Tá quente mesmo. Saí do colégio hoje as 10:20 da manhã e resolvi ir embora a pé. Isso só pra não correr o risco de pegar o ônibus errado de novo e ficar perdida. Mentira. Esqueci minha carteira em casa.
Tive preguiça de tirar o moletom-cinza-fino-que-parece-pijama, só arregacei as mangas e fui caminhando e cantando e...mentira, não cantei não. Só fiquei escutando as músicas do meu mp3-baleia e tomando cuidado pra não começar a dançar no meio da rua.
Atravessei a Tiradentes, passei pelo Shangri-lá, entrei numa ruinha que tem no meio do quarteirão (não sei como chamam essas coisas) e saí na Leste-Oeste.
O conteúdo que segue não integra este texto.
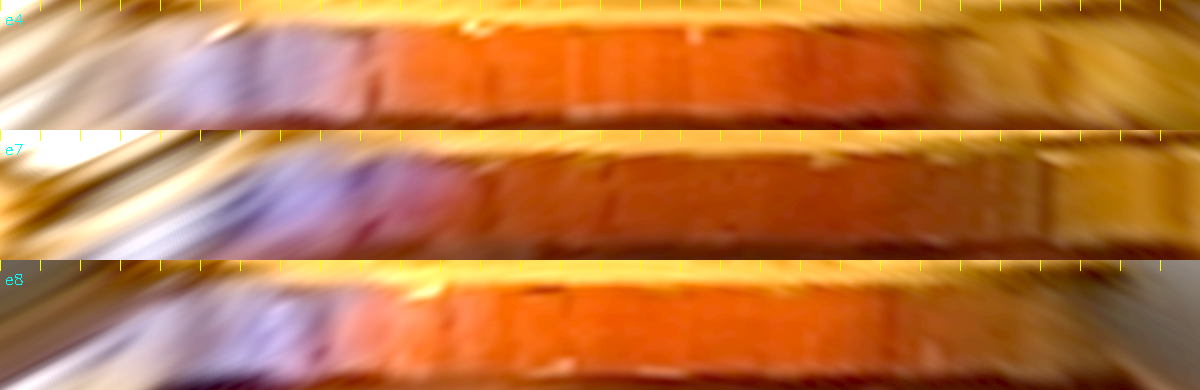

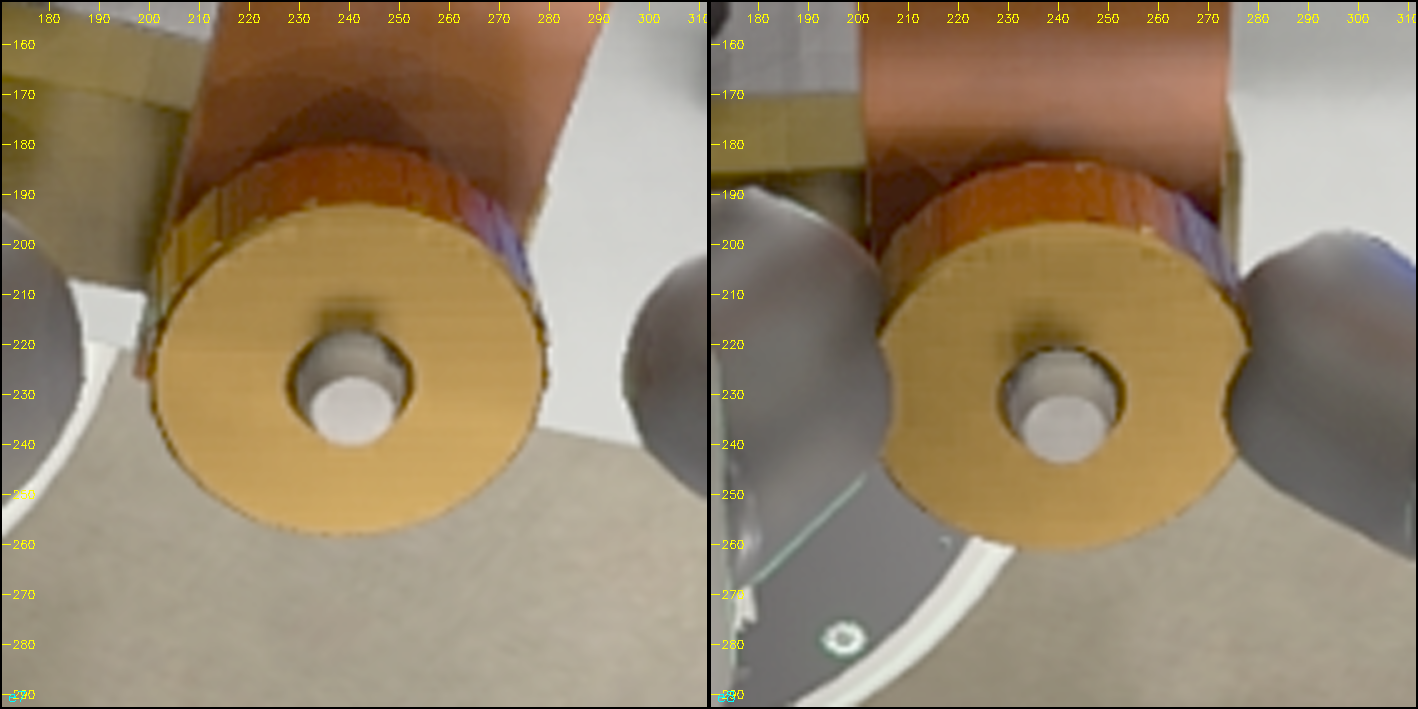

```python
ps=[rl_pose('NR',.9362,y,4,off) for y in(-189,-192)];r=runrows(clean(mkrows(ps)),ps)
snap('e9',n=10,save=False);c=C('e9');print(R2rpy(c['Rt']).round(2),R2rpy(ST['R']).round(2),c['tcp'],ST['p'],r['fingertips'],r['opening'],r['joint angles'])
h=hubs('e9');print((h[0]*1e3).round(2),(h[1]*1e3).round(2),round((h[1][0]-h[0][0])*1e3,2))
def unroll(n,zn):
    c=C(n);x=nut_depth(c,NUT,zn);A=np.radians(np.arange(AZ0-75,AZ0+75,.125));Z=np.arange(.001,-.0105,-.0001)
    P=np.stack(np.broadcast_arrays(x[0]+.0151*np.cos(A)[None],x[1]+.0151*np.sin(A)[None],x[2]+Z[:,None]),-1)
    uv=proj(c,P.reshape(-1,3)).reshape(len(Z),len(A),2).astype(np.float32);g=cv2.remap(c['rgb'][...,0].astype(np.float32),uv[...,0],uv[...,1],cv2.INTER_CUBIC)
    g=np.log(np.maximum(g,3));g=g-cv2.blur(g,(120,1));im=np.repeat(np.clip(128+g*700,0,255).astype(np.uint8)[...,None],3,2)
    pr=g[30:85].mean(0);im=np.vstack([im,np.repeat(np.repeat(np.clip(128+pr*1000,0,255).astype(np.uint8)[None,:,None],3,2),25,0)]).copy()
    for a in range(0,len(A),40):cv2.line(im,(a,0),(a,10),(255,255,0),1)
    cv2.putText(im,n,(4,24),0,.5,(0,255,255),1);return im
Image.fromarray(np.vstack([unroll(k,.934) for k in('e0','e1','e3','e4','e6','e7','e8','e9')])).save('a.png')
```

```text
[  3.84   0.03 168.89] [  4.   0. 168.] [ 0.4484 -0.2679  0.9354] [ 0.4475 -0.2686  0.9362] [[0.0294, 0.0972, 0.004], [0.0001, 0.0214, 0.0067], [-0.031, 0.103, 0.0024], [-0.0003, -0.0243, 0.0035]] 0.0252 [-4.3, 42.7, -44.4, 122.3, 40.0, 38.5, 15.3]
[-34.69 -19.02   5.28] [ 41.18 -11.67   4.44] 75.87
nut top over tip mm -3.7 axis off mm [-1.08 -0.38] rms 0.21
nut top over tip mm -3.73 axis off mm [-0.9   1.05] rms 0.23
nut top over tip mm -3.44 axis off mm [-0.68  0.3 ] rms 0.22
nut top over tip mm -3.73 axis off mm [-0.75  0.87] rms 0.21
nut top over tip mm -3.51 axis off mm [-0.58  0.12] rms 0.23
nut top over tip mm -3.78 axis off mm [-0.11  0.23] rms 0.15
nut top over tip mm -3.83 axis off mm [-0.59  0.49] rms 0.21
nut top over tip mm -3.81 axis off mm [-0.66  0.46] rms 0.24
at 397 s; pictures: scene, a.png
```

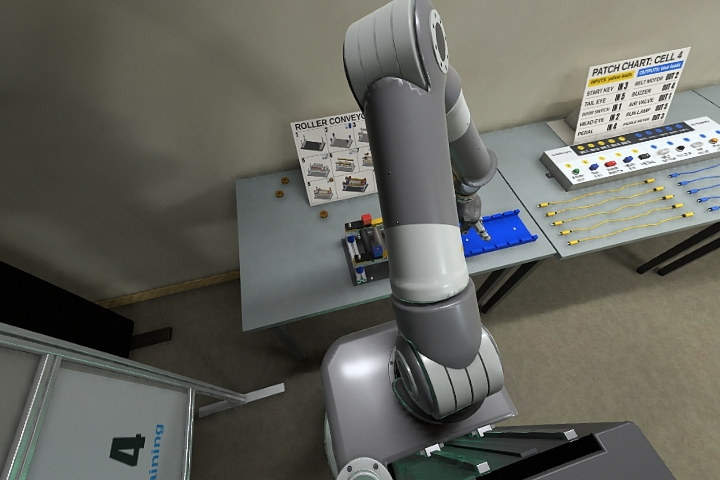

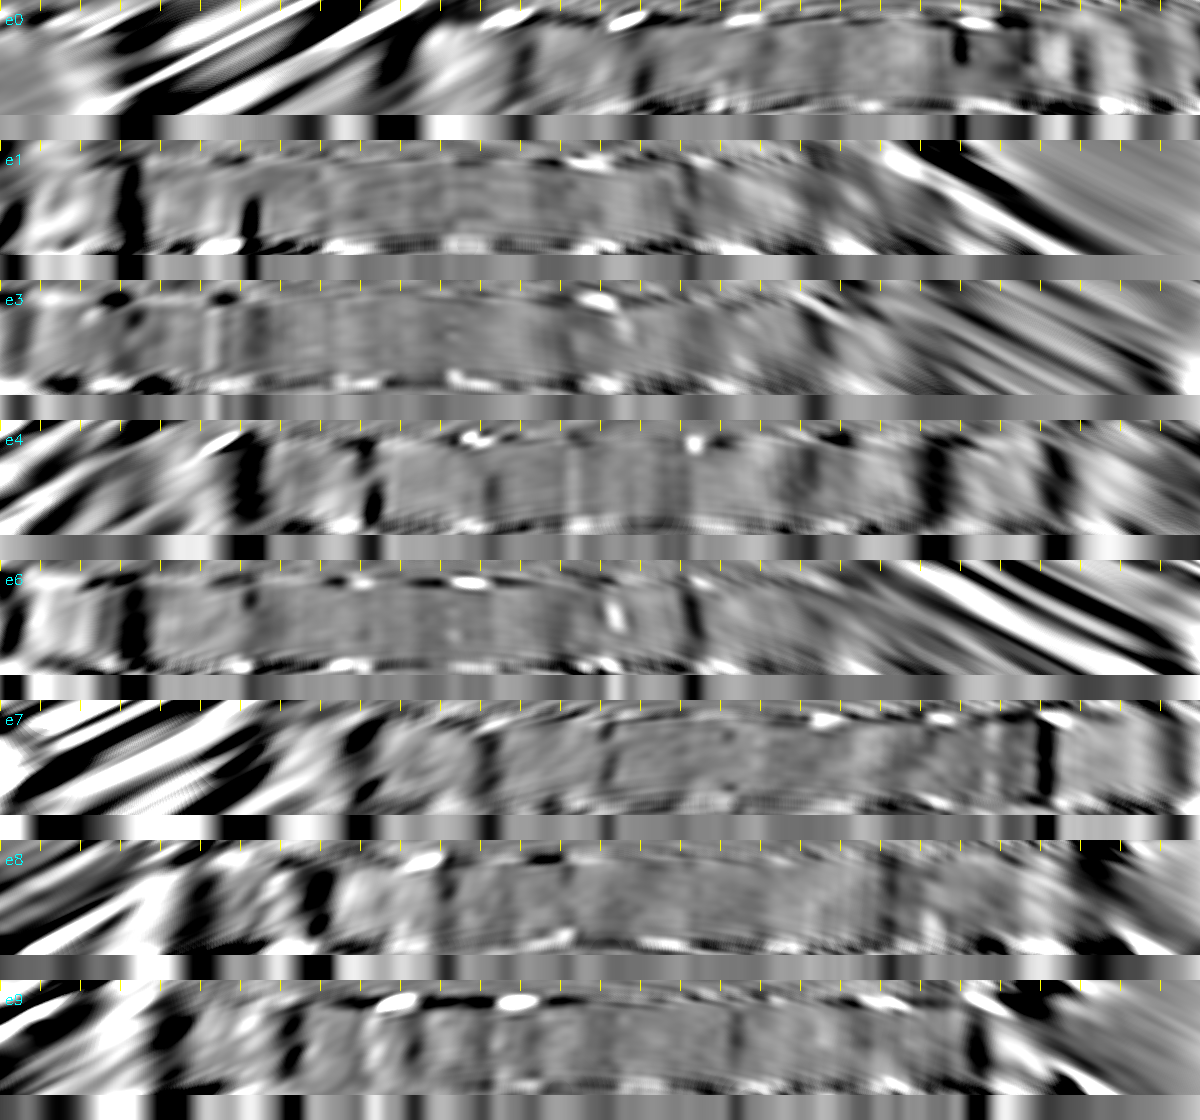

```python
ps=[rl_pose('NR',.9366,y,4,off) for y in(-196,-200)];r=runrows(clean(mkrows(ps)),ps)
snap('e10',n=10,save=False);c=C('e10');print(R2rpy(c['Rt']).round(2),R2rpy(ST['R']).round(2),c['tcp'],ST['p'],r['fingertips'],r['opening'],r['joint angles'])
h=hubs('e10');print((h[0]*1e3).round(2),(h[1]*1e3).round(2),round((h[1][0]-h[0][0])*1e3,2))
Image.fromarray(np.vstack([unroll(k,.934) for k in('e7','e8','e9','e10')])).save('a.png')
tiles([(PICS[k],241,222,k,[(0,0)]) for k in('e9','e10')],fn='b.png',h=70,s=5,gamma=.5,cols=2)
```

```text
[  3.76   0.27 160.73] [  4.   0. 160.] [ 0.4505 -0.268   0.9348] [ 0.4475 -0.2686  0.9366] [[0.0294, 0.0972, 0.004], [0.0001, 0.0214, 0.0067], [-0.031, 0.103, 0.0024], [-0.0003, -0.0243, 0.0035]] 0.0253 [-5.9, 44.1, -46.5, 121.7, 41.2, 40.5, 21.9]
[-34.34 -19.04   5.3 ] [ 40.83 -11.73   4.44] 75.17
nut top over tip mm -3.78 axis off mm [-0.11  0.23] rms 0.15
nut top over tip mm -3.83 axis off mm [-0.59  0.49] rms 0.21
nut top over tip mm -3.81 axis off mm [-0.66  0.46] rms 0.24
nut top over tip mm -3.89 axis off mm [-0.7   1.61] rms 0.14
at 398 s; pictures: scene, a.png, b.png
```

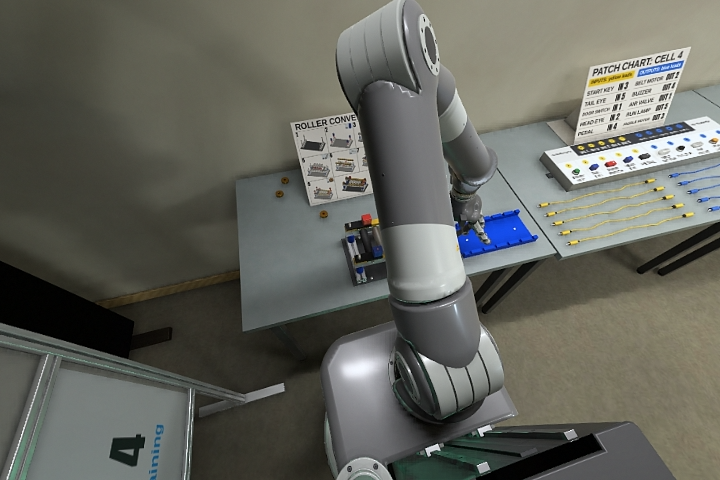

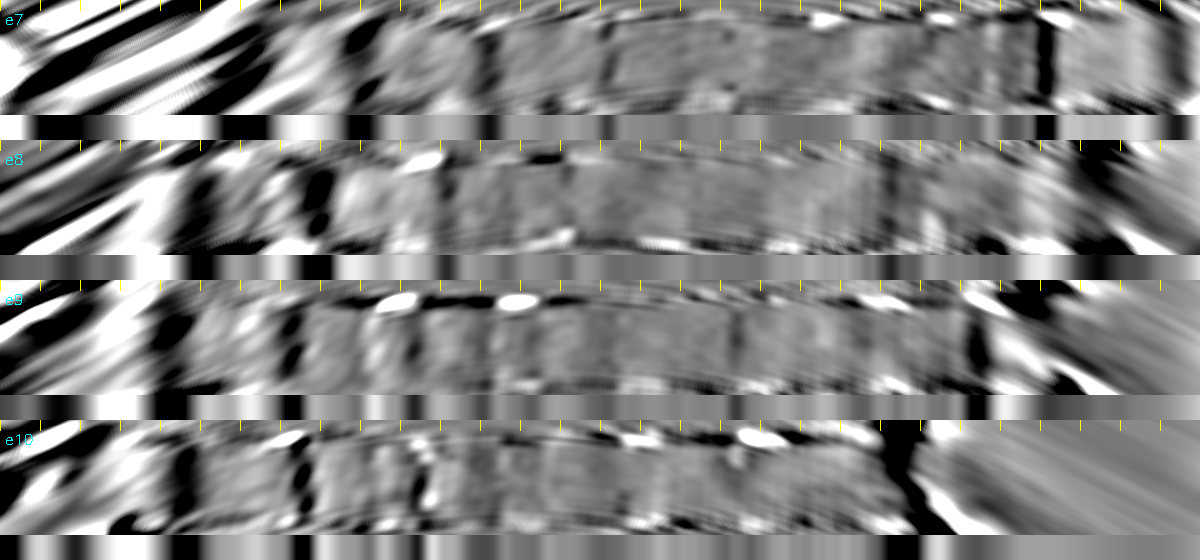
Aí eu andei, andei, andei. Não prestei atenção em nada. Eu nunca presto atenção nas coisas enquanto eu ando na rua. Meus amigos já desistiram de me ver do outro lado da rua e tentar algum tipo de comunicação.
Depois de meia hora andando no sol e desviando de bicicletas, eu cheguei em casa. Tirei a blusa e lá estavam os meus ante-braços. Eles sempre estiveram ali, na verdade. Só que estavam vermelhos. Não estão mais, só que agora ardem e eu fui presenteada com braços bicolores.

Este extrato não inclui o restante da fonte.